Dead On Arrival James Dean 1955 Cholame
James Byron Dean (February 8, 1931 – September 30, 1955) was an American film actor. He is a cultural icon, best embodied in the title of his most celebrated film, Rebel Without a Cause (1955), in which he starred as troubled Los Angeles teenager Jim Stark. The other two roles that defined his stardom were as loner Cal Trask in East of Eden (1955), and as the surly ranch hand, Jett Rink, in Giant (1956). Dean's enduring fame and popularity rests on his performances in only these three films, all leading roles. His premature death in a car crash cemented his legendary status.
Death
On September 30, 1955, Dean and his Porsche factory-trained mechanic, Rolf Wütherich were at Competition Motors in Hollywood preparing Dean’s new Porsche 550 Spyder for the weekend sports car races at Salinas, California. Dean originally intended to trailer the Porsche to Salinas, behind his 1955 Ford Country Squire station wagon, driven by friend and movie stunt man Bill Hickman and accompanied by professional photographer Sanford H. Roth who was planning a photo story of Dean at the races for Colliers Magazine. Because the Porsche didn’t have enough ‘break-in’ miles prior to the race, Wütherich recommended that Dean drive the Spyder to Salinas to get more ‘seat time’ behind the wheel. The group had coffee and donuts at the Hollywood Ranch Market on Vine Street across from Competition Motors before leaving around 1:15 p.m. PST. They stopped at the Mobil station for gasoline on Ventura Blvd. at Beverly Glen Blvd. in Sherman Oaks (below) around 2:00 p.m. The group then headed north on CA Route 99 and then over the ‘Grapevine’ toward Bakersfield.
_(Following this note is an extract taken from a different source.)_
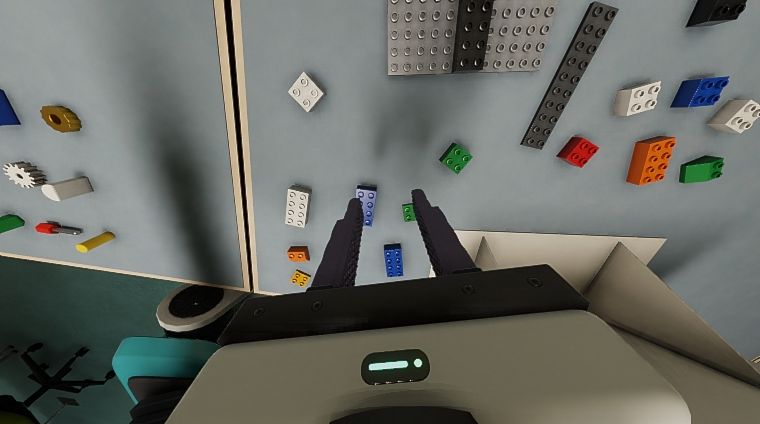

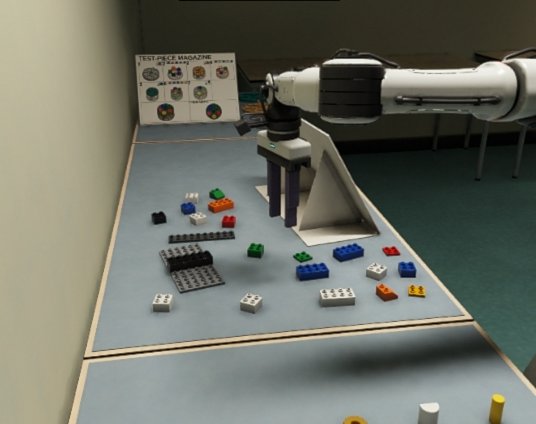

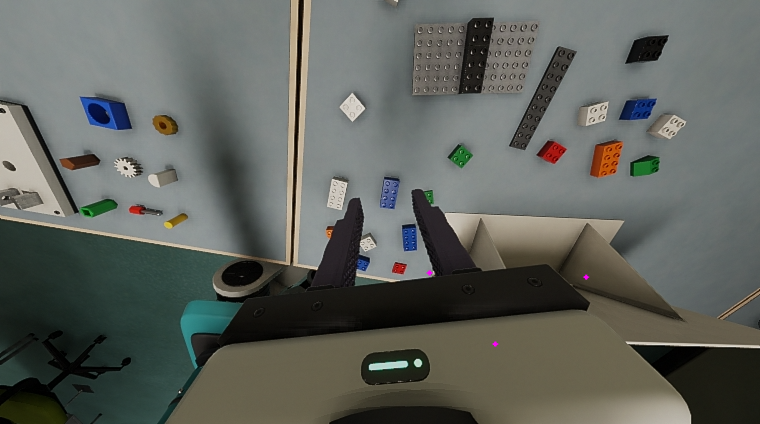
At 3:30 p.m., Dean was stopped by California Highway Patrolman O.V. Hunter at Mettler Station on Wheeler Ridge, just south of Bakersfield, for driving 65 mph (105 km/h) in a 55 mph (89 km/h) zone. Hickman, following behind the Spyder in the Ford with the trailer, was also ticketed for driving 20 mph (32 km/h) over the limit, as the speed limit for all vehicles towing a trailer was 45 mph (72 km/h). After receiving the speeding citations, Dean and Hickman turned left onto Route 166/33 to avoid going through Bakersfield’s slow 25 mph downtown district. Route 166/33 was a known short-cut for all the sports car drivers going to Salinas, called ‘the racer’s road,’ which took them directly to Blackwells Corner at CA Route 466 (later SR 46). At Blackwells Corner (below), Dean stopped briefly only for refreshments and met up with fellow racers Lance Reventlow and Bruce Kessler, who were also on their way to the Salinas road races in Reventlow’s Mercedes-Benz 300 SL Coupe. As Reventlow and Kessler were leaving, they all agreed to meet for dinner in Paso Robles.
At approximately 5:15 p.m., Dean and Hickman left Blackwells Corner driving west on Route 466 toward Paso Robles, approximately sixty miles away. Dean accelerated in the Porsche and left the Ford station wagon far behind. Further along on Route 466, the Porsche crested Polonio Pass and headed down the long Antelope Grade, passing cars along the way toward the junction floor at Route 466 and 41.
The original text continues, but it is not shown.